Performance artist Pandemonia at Frieze Los Angeles 2020 (photo by Renée Reizman for Hyperallergic)

The sophomore edition of Frieze Los Angeles came to a close on Sunday, February 16. Frieze Art Fair reported that over the course of four days, 35,000 visitors attended the fair. Attendees included major art collectors like Don and Mera Rubell and Maja Hoffman, prominent museum curators such as Thelma Golden and Hans Ulrich Obrist, artists including Bunny Rogers and Martine Syms, and a substantial showing of celebrities including several that I realized I hadn’t thought about since the early 2000s.

Gallery exhibitors at the fair reported strong sales.

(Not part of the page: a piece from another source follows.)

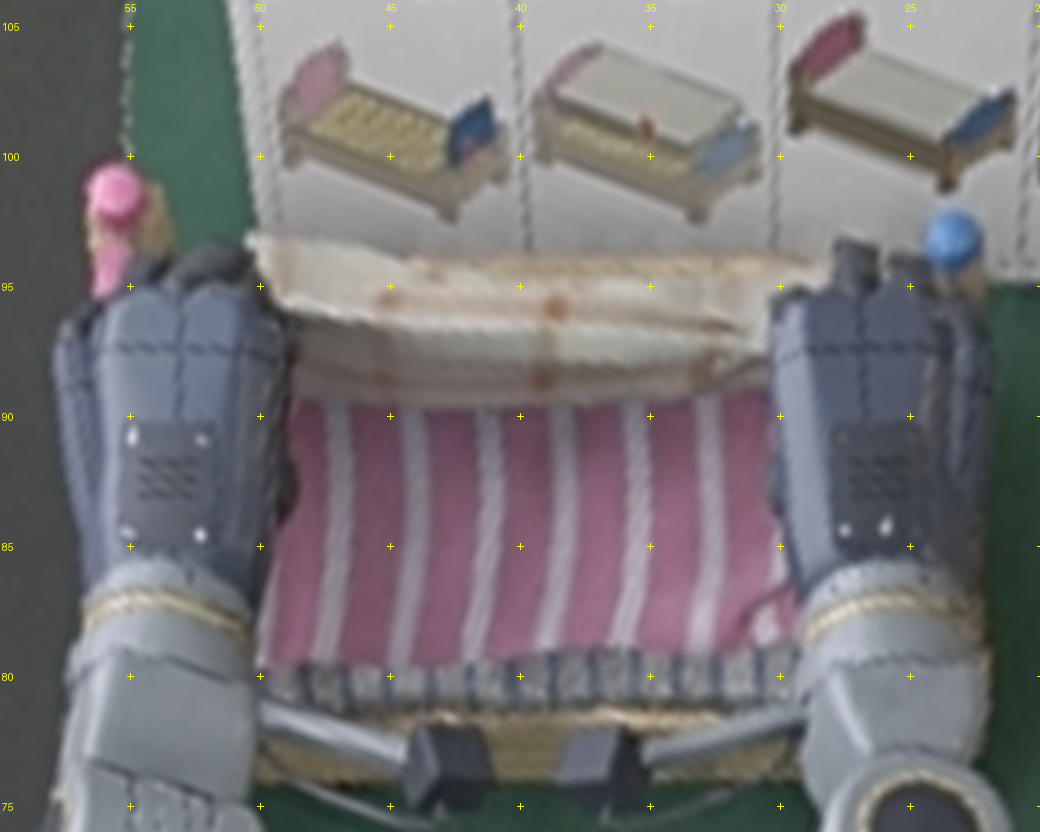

With the caveat that art world sales reports should be taken with a grain of salt as they cannot be independently verified, the most expensive painting, a work by Keith Haring, was sold by Gladstone Gallery for $3.75 million, followed by a $2 million Neo Rauch painting sold by David Zwirner.  Anish Kapoor’s “Mirror (Gold / Magenta)” (2019), sold by Lisson Gallery, led the sculpture sales at $910,000, while the most expensive work on paper was Julie Mehretu’s “Codex Monotypes” (2018), which was sold for $360,000 by White Cube.

James Turrell, “Centaurus, Medium Elliptical Glass” (2019), L.E.D. light, etched glass and shallow space, 71″ × 53″ (180.3 cm × 134.6 cm), Runtime: 2 hours 30 minutes (© James Turrell, courtesy Pace Gallery and Kayne Griffin Corcoran)

Also at Frieze Los Angeles, Kayne Griffin Corcoran and Pace Gallery collaborated on a well-received booth of work by Light and Space artist James Turrell. Proceeds from sales benefited Roden Crater, Turrell’s formidable land art project — begun in the 1970s and still unfinished — in a volcanic cone in Northern Arizona. The presentation drew the attention of model and Kardashian family member Kendall Jenner, who purchased a piece from Turrell’s “Glass” series (2006–ongoing). Mark Pincus, the billionaire entrepreneur who founded the gaming company Zynga, also gave money to Roden Crater this week, donating $3 million to the project.

29 works from the Abraaj Group Art Prize collection have been acquired by the private Saudi art foundation Art Jameel in Dubai, where they were originally intended for a long-term loan. Abraaj Group, a private equity firm with a substantial art collection, held the prize from 2009 until 2018, when the company folded. The prize awarded artists from the Middle East, North Africa, and South Asia, including Wael Shawky and Shezad Dawood, $100,000 to produce work that would premiere at Art Dubai and then enter the Abraaj Group’s collection. The collection was largely liquidated and dispersed, but these valuable Art Prize works — with the exception of Lawrence Abu Hamdan’s “Walled Unwalled” (2018), which the artist retained — stayed together.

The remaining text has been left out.